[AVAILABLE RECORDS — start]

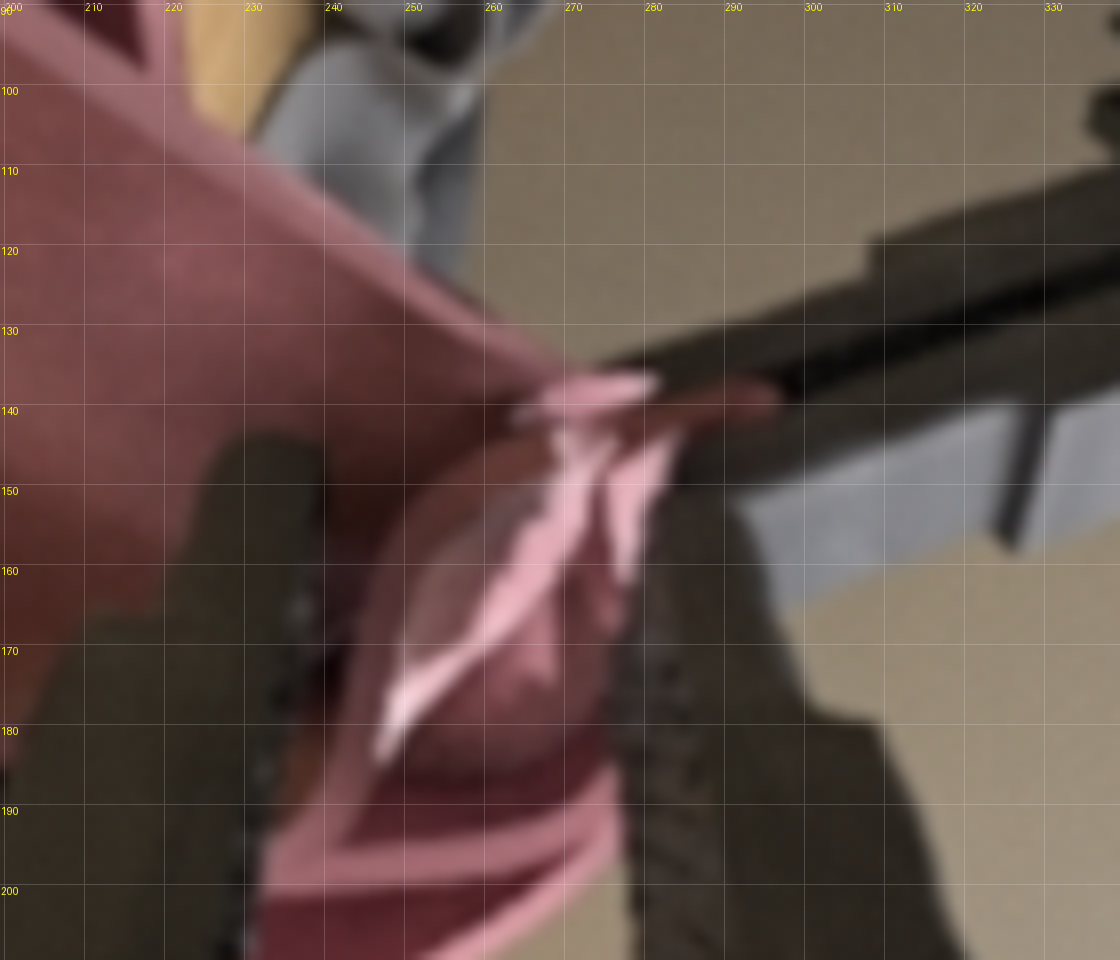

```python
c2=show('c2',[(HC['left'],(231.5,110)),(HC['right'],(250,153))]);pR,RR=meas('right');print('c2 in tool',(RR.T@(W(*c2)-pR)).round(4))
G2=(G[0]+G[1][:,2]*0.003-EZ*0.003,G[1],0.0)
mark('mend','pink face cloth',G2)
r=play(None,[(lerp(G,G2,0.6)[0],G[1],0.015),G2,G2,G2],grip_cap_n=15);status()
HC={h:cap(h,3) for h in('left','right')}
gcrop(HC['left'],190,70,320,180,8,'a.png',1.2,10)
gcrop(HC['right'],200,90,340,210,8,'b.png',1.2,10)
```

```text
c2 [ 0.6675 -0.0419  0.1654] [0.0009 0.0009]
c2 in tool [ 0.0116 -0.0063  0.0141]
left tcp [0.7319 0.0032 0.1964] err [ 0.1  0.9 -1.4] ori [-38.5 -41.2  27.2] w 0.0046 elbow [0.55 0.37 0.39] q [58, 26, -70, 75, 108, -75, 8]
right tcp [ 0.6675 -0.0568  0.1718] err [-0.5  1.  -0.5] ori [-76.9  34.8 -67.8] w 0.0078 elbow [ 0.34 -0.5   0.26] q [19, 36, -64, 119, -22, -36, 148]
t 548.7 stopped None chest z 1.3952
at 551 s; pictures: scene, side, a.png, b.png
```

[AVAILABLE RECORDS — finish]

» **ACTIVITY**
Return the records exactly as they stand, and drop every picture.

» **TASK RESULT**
```python
c2=show('c2',[(HC['left'],(231.5,110)),(HC['right'],(250,153))]);pR,RR=meas('right');print('c2 in tool',(RR.T@(W(*c2)-pR)).round(4))
G2=(G[0]+G[1][:,2]*0.003-EZ*0.003,G[1],0.0)
mark('mend','pink face cloth',G2)
r=play(None,[(lerp(G,G2,0.6)[0],G[1],0.015),G2,G2,G2],grip_cap_n=15);status()
HC={h:cap(h,3) for h in('left','right')}
gcrop(HC['left'],190,70,320,180,8,'a.png',1.2,10)
gcrop(HC['right'],200,90,340,210,8,'b.png',1.2,10)
```

```text
c2 [ 0.6675 -0.0419  0.1654] [0.0009 0.0009]
c2 in tool [ 0.0116 -0.0063  0.0141]
left tcp [0.7319 0.0032 0.1964] err [ 0.1  0.9 -1.4] ori [-38.5 -41.2  27.2] w 0.0046 elbow [0.55 0.37 0.39] q [58, 26, -70, 75, 108, -75, 8]
right tcp [ 0.6675 -0.0568  0.1718] err [-0.5  1.  -0.5] ori [-76.9  34.8 -67.8] w 0.0078 elbow [ 0.34 -0.5   0.26] q [19, 36, -64, 119, -22, -36, 148]
t 548.7 stopped None chest z 1.3952
at 551 s; pictures: scene, side, a.png, b.png
```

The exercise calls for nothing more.